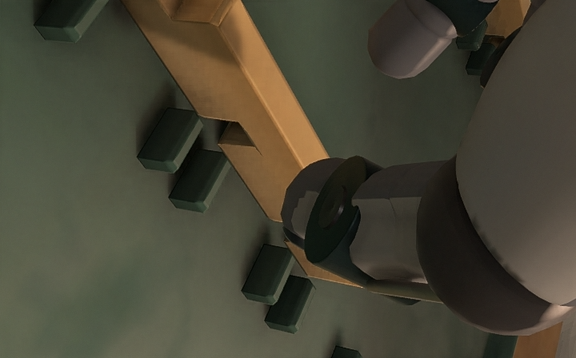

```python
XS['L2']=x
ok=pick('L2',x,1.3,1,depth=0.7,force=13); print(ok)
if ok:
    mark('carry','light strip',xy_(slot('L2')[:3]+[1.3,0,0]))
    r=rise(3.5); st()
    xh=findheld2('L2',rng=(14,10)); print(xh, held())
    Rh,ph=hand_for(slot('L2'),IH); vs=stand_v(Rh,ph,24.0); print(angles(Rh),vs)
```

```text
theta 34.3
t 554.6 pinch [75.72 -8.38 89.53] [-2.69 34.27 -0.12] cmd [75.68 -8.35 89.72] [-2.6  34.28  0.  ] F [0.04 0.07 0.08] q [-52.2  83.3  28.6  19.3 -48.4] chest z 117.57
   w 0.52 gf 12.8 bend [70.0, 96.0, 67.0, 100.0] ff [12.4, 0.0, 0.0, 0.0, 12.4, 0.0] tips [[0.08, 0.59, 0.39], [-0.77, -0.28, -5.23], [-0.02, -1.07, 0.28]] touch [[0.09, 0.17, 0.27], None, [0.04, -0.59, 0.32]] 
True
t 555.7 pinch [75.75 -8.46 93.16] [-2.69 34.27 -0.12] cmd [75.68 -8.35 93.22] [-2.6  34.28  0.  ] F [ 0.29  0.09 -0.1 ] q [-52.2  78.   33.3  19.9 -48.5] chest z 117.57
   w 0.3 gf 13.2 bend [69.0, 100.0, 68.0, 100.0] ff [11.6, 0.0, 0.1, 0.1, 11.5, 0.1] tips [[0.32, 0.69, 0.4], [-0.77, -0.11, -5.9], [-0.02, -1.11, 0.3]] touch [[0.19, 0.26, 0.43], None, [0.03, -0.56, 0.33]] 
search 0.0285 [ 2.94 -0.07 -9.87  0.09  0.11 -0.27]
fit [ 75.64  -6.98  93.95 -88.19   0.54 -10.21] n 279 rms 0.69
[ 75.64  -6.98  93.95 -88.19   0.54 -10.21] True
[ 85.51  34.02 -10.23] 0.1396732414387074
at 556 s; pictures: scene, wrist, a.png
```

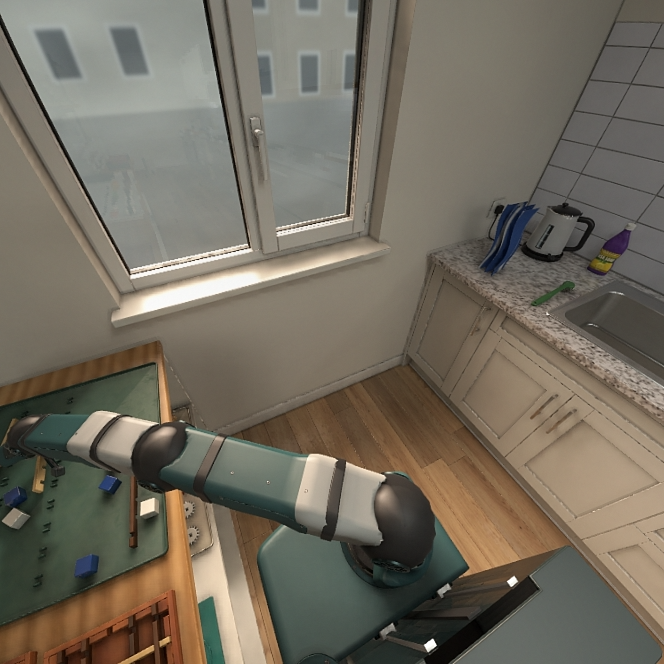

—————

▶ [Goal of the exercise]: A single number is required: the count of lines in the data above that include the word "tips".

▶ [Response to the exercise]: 2